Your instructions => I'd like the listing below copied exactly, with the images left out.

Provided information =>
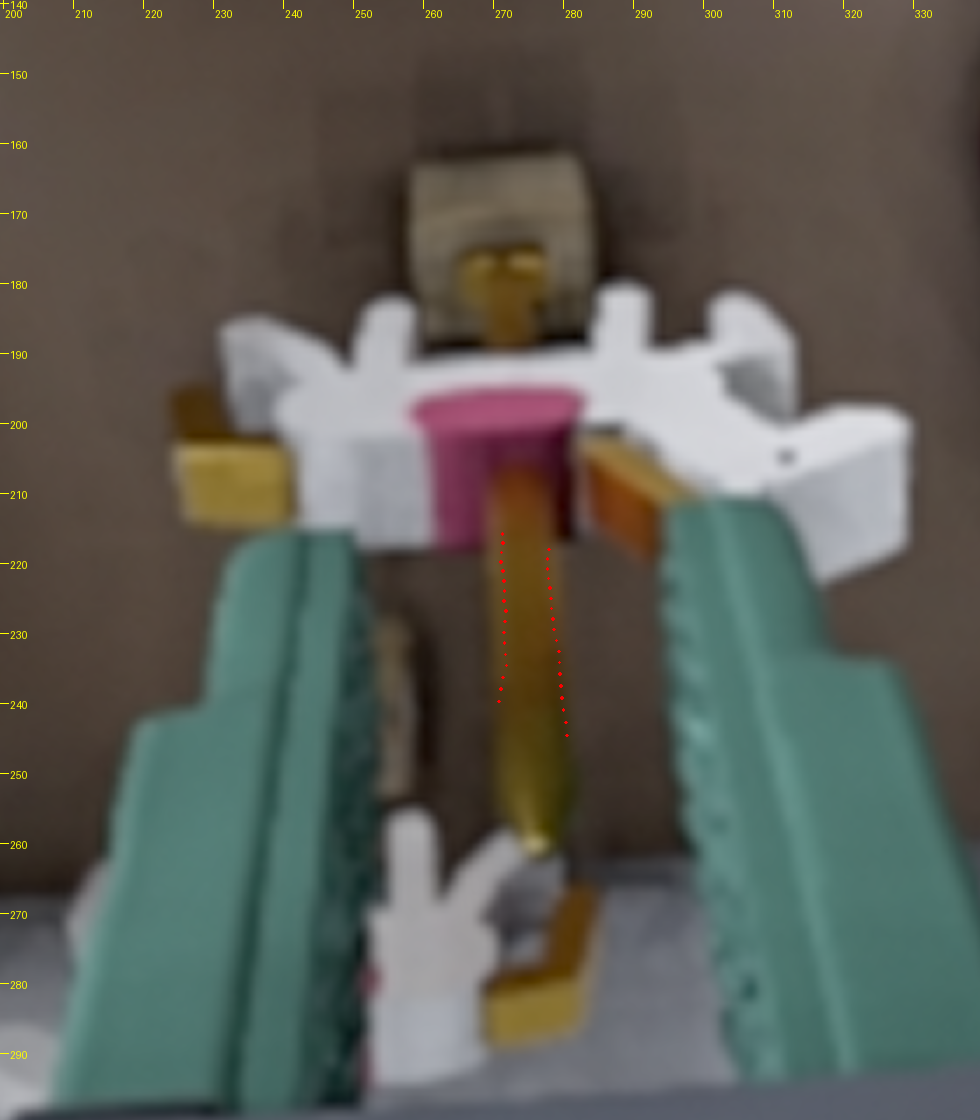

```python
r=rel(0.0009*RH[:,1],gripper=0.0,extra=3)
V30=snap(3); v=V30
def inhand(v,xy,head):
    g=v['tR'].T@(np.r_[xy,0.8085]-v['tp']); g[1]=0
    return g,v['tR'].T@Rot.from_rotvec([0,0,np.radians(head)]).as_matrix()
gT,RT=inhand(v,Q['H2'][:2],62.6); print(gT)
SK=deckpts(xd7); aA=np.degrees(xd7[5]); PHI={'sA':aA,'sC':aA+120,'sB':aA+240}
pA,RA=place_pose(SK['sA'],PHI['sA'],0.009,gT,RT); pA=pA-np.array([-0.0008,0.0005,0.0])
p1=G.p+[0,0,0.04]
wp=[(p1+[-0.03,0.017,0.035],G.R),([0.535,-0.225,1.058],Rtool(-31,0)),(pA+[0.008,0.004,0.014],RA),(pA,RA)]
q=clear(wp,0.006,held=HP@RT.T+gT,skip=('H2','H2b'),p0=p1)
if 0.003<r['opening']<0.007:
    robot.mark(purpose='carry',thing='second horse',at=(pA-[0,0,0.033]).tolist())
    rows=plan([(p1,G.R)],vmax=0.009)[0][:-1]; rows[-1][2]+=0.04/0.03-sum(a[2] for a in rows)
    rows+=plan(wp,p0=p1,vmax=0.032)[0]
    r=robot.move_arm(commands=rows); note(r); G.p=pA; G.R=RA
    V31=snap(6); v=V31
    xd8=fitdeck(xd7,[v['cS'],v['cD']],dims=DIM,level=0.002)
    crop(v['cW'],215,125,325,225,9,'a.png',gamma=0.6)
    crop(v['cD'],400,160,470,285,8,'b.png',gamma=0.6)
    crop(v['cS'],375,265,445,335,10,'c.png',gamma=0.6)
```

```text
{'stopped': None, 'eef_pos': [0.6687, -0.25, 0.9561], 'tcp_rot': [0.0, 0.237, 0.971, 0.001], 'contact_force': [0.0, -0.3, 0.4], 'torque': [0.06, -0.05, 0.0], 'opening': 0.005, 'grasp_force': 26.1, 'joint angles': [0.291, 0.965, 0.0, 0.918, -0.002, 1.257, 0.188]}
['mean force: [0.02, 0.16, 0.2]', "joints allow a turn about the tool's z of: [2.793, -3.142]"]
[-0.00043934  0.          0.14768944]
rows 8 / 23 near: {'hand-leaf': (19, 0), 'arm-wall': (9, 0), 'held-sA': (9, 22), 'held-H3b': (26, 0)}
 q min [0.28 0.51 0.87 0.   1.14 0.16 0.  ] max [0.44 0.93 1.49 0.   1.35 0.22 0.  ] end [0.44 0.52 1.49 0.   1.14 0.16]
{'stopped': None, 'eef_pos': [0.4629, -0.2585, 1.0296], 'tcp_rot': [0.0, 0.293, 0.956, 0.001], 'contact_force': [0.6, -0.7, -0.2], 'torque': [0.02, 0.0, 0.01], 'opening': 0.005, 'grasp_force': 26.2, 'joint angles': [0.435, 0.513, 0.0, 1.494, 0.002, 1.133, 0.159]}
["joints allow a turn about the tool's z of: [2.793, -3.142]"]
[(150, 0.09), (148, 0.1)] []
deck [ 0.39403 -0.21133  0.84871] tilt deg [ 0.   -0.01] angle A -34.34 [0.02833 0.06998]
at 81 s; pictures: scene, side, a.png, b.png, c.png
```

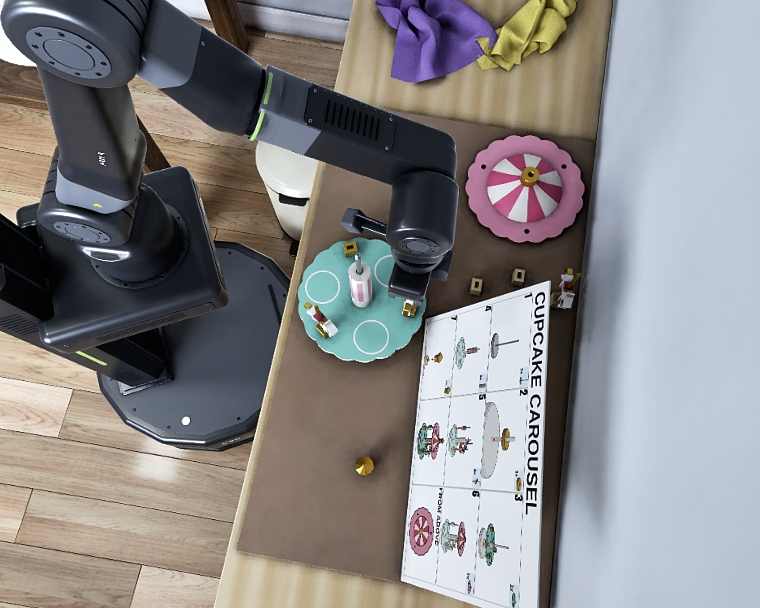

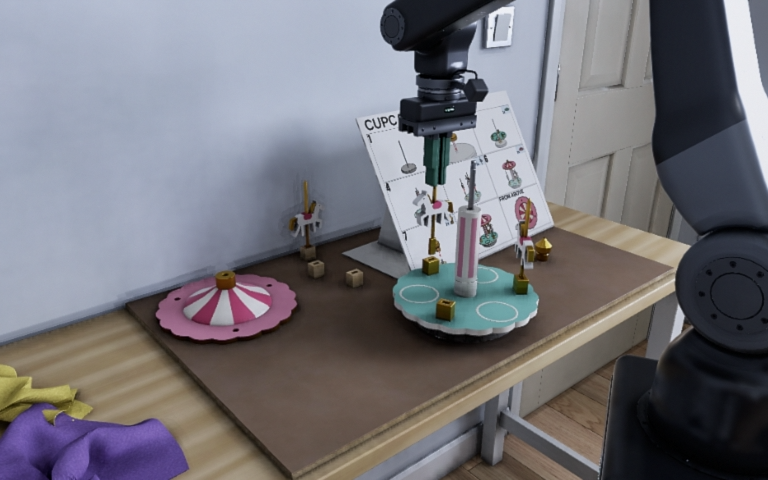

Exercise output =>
```python
r=rel(0.0009*RH[:,1],gripper=0.0,extra=3)
V30=snap(3); v=V30
def inhand(v,xy,head):
    g=v['tR'].T@(np.r_[xy,0.8085]-v['tp']); g[1]=0
    return g,v['tR'].T@Rot.from_rotvec([0,0,np.radians(head)]).as_matrix()
gT,RT=inhand(v,Q['H2'][:2],62.6); print(gT)
SK=deckpts(xd7); aA=np.degrees(xd7[5]); PHI={'sA':aA,'sC':aA+120,'sB':aA+240}
pA,RA=place_pose(SK['sA'],PHI['sA'],0.009,gT,RT); pA=pA-np.array([-0.0008,0.0005,0.0])
p1=G.p+[0,0,0.04]
wp=[(p1+[-0.03,0.017,0.035],G.R),([0.535,-0.225,1.058],Rtool(-31,0)),(pA+[0.008,0.004,0.014],RA),(pA,RA)]
q=clear(wp,0.006,held=HP@RT.T+gT,skip=('H2','H2b'),p0=p1)
if 0.003<r['opening']<0.007:
    robot.mark(purpose='carry',thing='second horse',at=(pA-[0,0,0.033]).tolist())
    rows=plan([(p1,G.R)],vmax=0.009)[0][:-1]; rows[-1][2]+=0.04/0.03-sum(a[2] for a in rows)
    rows+=plan(wp,p0=p1,vmax=0.032)[0]
    r=robot.move_arm(commands=rows); note(r); G.p=pA; G.R=RA
    V31=snap(6); v=V31
    xd8=fitdeck(xd7,[v['cS'],v['cD']],dims=DIM,level=0.002)
    crop(v['cW'],215,125,325,225,9,'a.png',gamma=0.6)
    crop(v['cD'],400,160,470,285,8,'b.png',gamma=0.6)
    crop(v['cS'],375,265,445,335,10,'c.png',gamma=0.6)
```

```text
{'stopped': None, 'eef_pos': [0.6687, -0.25, 0.9561], 'tcp_rot': [0.0, 0.237, 0.971, 0.001], 'contact_force': [0.0, -0.3, 0.4], 'torque': [0.06, -0.05, 0.0], 'opening': 0.005, 'grasp_force': 26.1, 'joint angles': [0.291, 0.965, 0.0, 0.918, -0.002, 1.257, 0.188]}
['mean force: [0.02, 0.16, 0.2]', "joints allow a turn about the tool's z of: [2.793, -3.142]"]
[-0.00043934  0.          0.14768944]
rows 8 / 23 near: {'hand-leaf': (19, 0), 'arm-wall': (9, 0), 'held-sA': (9, 22), 'held-H3b': (26, 0)}
 q min [0.28 0.51 0.87 0.   1.14 0.16 0.  ] max [0.44 0.93 1.49 0.   1.35 0.22 0.  ] end [0.44 0.52 1.49 0.   1.14 0.16]
{'stopped': None, 'eef_pos': [0.4629, -0.2585, 1.0296], 'tcp_rot': [0.0, 0.293, 0.956, 0.001], 'contact_force': [0.6, -0.7, -0.2], 'torque': [0.02, 0.0, 0.01], 'opening': 0.005, 'grasp_force': 26.2, 'joint angles': [0.435, 0.513, 0.0, 1.494, 0.002, 1.133, 0.159]}
["joints allow a turn about the tool's z of: [2.793, -3.142]"]
[(150, 0.09), (148, 0.1)] []
deck [ 0.39403 -0.21133  0.84871] tilt deg [ 0.   -0.01] angle A -34.34 [0.02833 0.06998]
at 81 s; pictures: scene, side, a.png, b.png, c.png
```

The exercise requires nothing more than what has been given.